Человек в форме подошел ближе и начал рассказывать: «Сегодня в 9.30 было обнаружено тело Курбатова Ивана Александровича. По предварительным оценкам – смерть наступила в результате сердечного приступа. Выехавшие на место члены медицинской экспертизы почувствовали запах, доносившийся из подвала, в котором и были обнаружены отрезанные конечности и части человеческих тел. Так же был обнаружен дневник, который вел подозреваемый. В нем он подробно расписывает, каким образом заманивает детей в свою квартиру, для дальнейших расправ. Рассказав жертве «интересную» историю про «людоеда», которого он якобы видел в детстве, предлагал пройти в квартиру, что бы показать документальные записи происходящего. Заинтересованный ребенок соглашался и попадал в квартиру… после чего происходила расправа».

Снова заговорила ведущая: «А мы напоминаем о мерах предосторожности и воспитательных работах, которые необходимо проводить со своими детьми, а именно…» – дальше слушать я не стал, а лишь снова поднял взгляд на маму. Она, все так же смотрела на меня.

– Саш… ведь это я тело обнаружила. Я спустилась соли попросить. Постучала, а дверь открыта. Захожу, смотрю, а он на полу. Зубной протез рядом лежит, а у самого рот открыт. Я присмотрелась… а у зубы у него… острые… словно он их напильником затачивал…

Тетрадь, найденная при обыске в квартире №...

Сегодня умерла наша мама. Прямо на диване, где лежала. Она мучилась сильно, бедная моя мамочка. Я смогла помыть её и переодеть в сухое, потом пришли люди из службы социальных похорон, забрали маму хоронить. Я хотела чтобы Сашуля тоже пошёл на кладбище, но не смогла заставить подняться его с кровати. Он очень толстый и всё время лежит и ест. Сашуля болеет, мама всегда говорила, что его надо жалеть, кормить и ухаживать за ним. У него отставание в развитии, он плохо понимает что происходит вокруг.

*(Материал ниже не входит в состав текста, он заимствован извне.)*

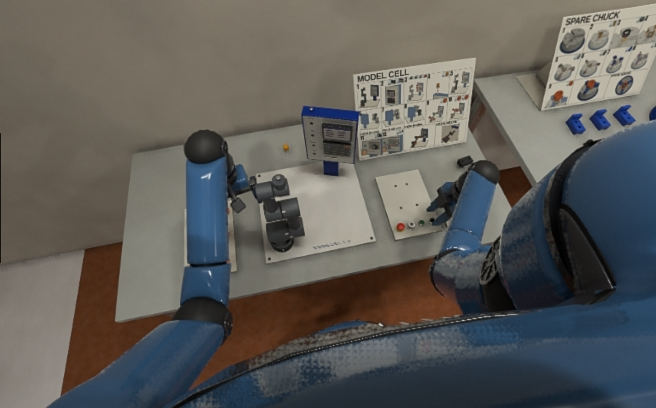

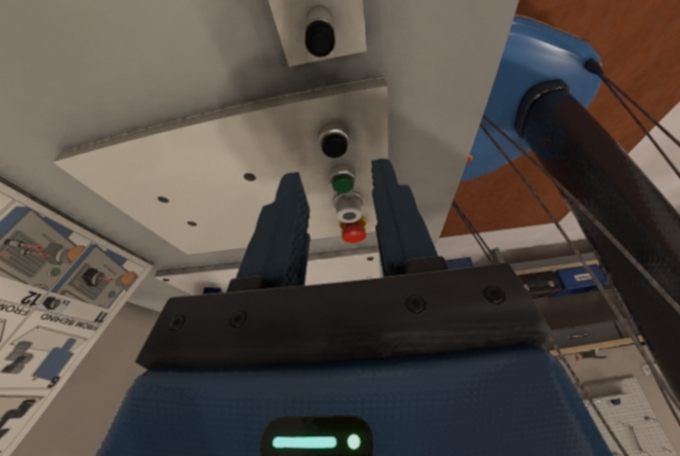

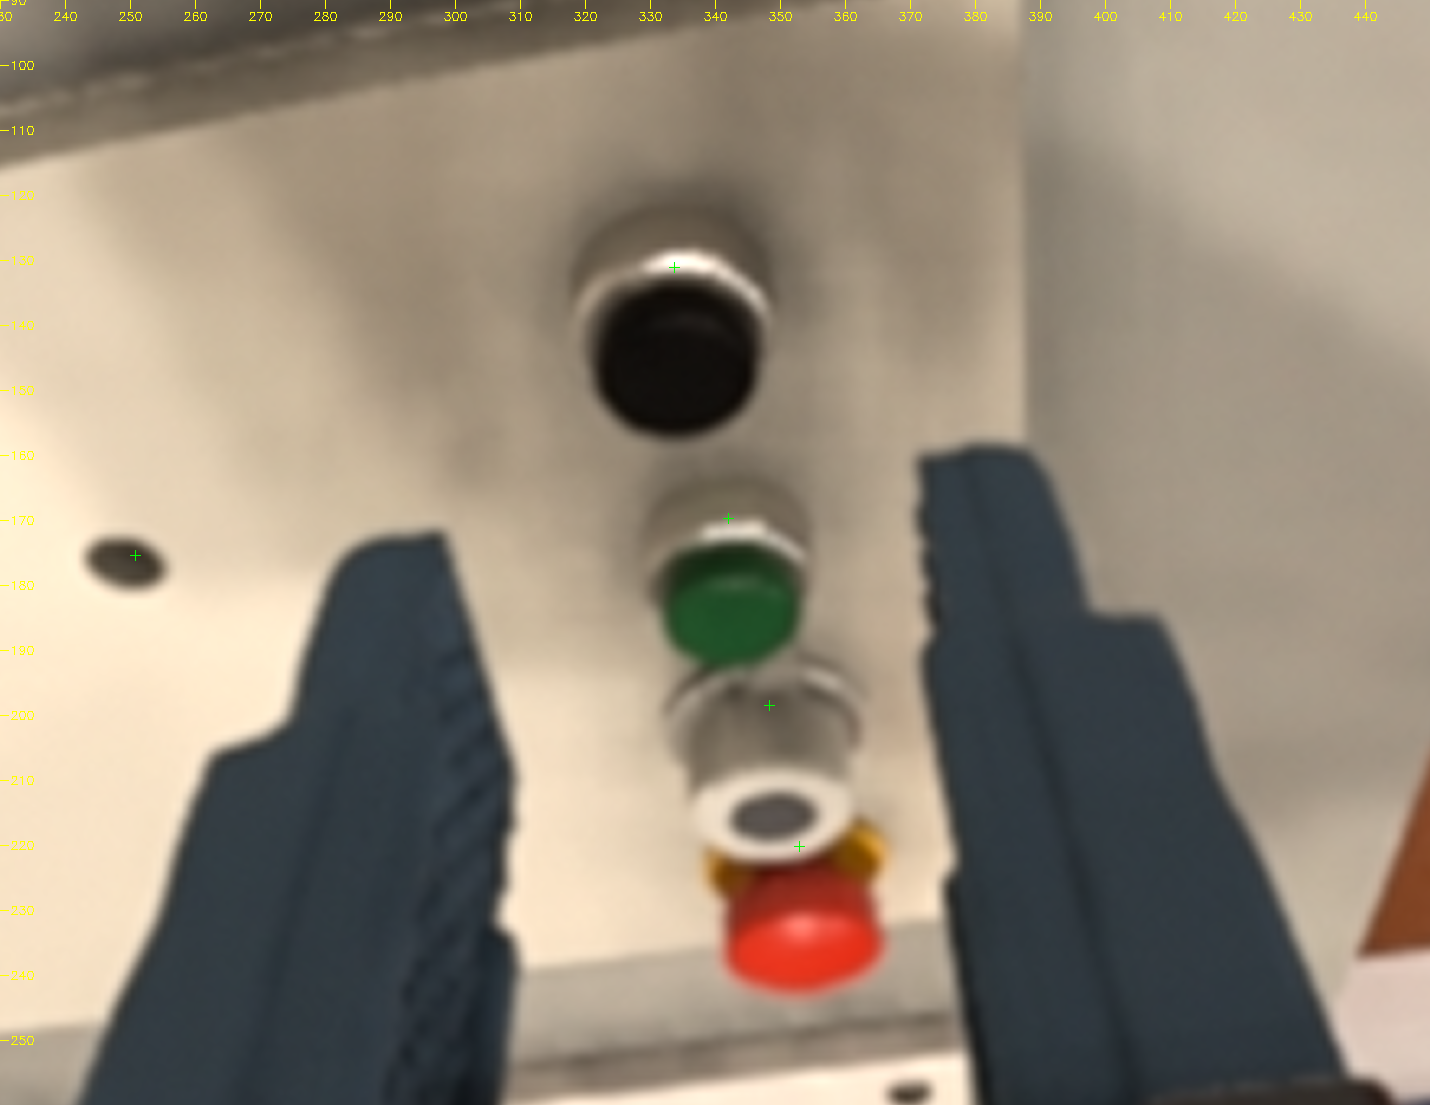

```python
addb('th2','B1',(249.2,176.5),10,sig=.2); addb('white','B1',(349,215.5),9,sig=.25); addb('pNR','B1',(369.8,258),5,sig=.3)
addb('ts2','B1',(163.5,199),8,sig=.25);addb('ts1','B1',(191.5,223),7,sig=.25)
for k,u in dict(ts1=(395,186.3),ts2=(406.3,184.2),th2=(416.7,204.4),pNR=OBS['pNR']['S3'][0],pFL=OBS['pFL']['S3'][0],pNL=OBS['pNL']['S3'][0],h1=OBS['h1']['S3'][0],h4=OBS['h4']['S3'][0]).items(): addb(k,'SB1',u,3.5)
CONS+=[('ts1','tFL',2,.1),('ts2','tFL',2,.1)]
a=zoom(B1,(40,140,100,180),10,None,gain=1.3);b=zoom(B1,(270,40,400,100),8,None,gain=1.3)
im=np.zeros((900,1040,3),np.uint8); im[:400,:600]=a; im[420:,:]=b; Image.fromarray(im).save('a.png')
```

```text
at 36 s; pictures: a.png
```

Сейчас только пришла с кладбища, много плакала - мы с Сашулей остались совсем одни. Надеюсь, что справлюсь сама, ведь попросить некого - соседей у нас нет рядом, дом старый, все уехали. Пошла готовить - Сашуля просит кушать, он всегда много кушает и спит, теперь только мне ухаживать за ним, я его жалею.

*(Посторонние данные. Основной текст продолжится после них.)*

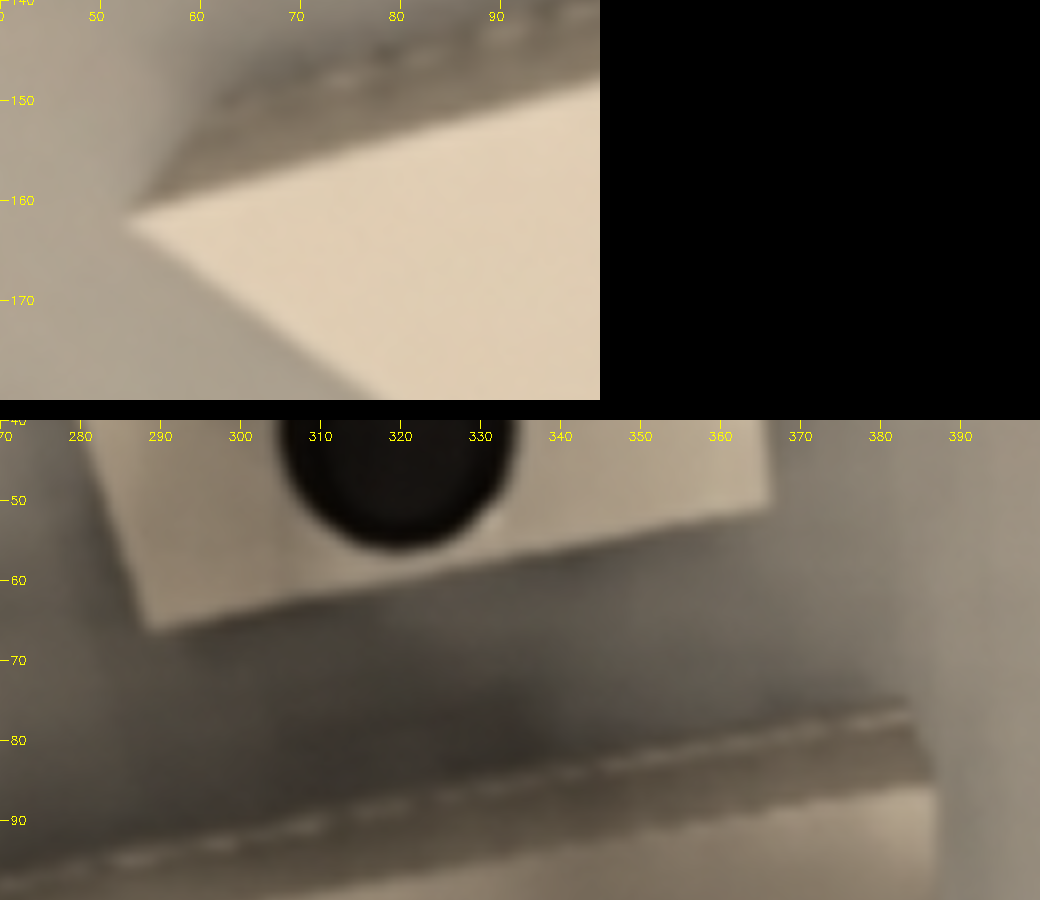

Очень болят ноги. Из магазина шла очень долго - устала сильно, отдыхала на каждой лавочке. Пришла домой - Сашуля уже плачет: когда он не кушает долго, плачет, хотя я только недавно его кормила.

Только прилегла отдохнуть - Сашуля ест очень много, устаю готовить. Посплю пока...

Страницы вырваны.

У меня нет больше сил ходить и кормить его, а он хочет есть постоянно, я боюсь его, он приходит ночью и дышит в дверь и постоянно скулит, что хочет есть. Ноги меня почти не слушаются и нет сил дойти до туалета, мне страшно и помочь некому. Я очень хочу пить, но воды нет в комнате, а Сашуля хочет кушать и сторожит меня в коридоре. Он думает, что я прячу еду от него, но еды просто нет, последнюю пачку макарон он сгрыз сухими...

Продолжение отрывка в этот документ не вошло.